Como si hubiera estado esperando aquel brusco aumento en la severidad de la azotaina, su cuerpo se convulsionó por completo, escapando a mi control, y profiriendo un grito absolutamente salvaje, estalló de placer, de total desenfreno.
Caímos sobre la cama, boca abajo, yo sobre ella. Sus gritos se tornaron un gemido grave y prolongado, delatando los últimos espasmos del éxtasis que acababa de sentir. Yo estaba casi sin resuello, con el pantalón a punto de reventar y con mi propias necesidades a las que prestar atención, cosa que Ariadna hizo deliciosamente apenas recobró algo de su perdida compostura.
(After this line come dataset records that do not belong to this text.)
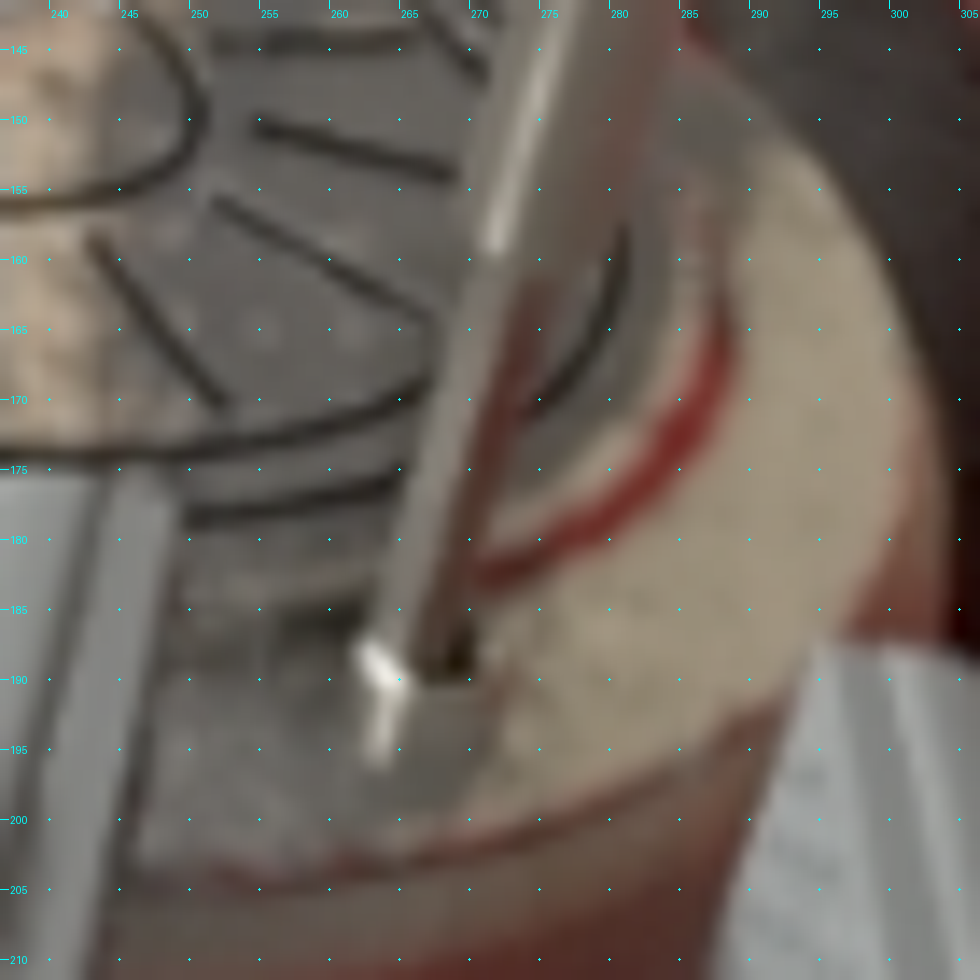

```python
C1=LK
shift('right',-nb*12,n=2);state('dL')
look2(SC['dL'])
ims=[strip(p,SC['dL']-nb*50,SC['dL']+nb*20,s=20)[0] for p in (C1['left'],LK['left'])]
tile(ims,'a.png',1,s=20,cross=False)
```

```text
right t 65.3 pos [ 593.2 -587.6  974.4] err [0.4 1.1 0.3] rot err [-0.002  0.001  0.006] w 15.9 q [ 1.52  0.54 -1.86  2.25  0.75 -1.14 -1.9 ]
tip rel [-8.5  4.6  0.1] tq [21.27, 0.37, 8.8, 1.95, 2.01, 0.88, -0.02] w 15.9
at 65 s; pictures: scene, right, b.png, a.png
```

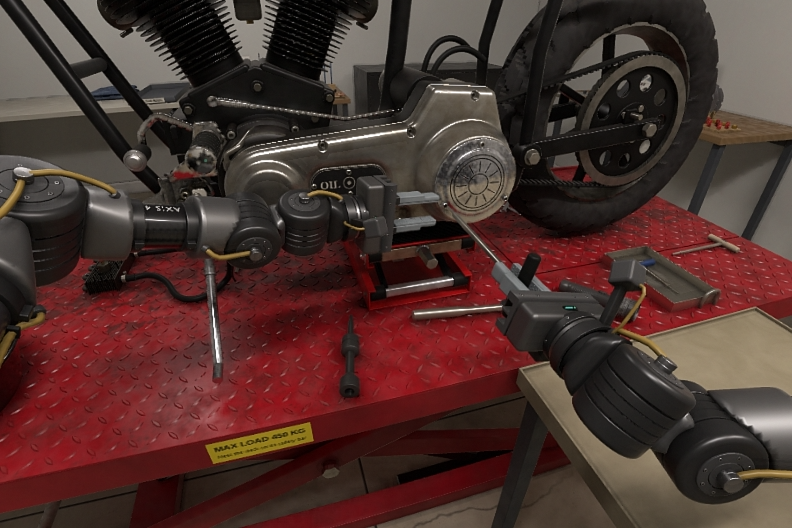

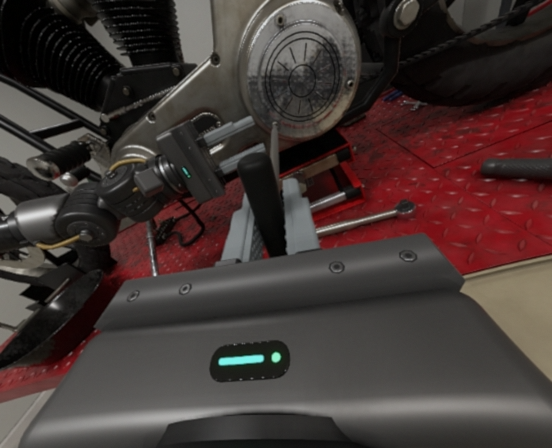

Tras el arrebato pasamos un rato tendidos sobre la cama, yo boca arriba y ella, arrebujada, con la cabeza apoyada en mi hombro. Luego se levantó, acomodó sus ropas y se despidió de mi con un beso en la frente.
–Duerma bien, ingeniero. Mañana le espera un largo día... –, y, mientras se volvía, añadió, –... y una igualmente larga noche
Y desapareció tras la puerta, seguida por el eco de su risa.
Me quedé allí, sobre la cama, sin moverme, durante un rato, disfrutando de la dulce molicie que sigue a las desbocadas sensaciones que había experimentado. Intentaba encontrar un doble sentido a su enigmática frase final. Obviamente, lo tenía; lo tuvo, durante toda mi estancia, todas y cada una de las veces que el ritmo del trabajo requirió que volviera al pueblecito e incluso alguna más, por mero capricho.
Y hoy en día, ya regresado a la vieja Europa, una irresistible y rebelde morenita, de piel color café, llena mis noches de fantasías precolombinas, mientras me pide que la castigue severamente por algo que ha hecho.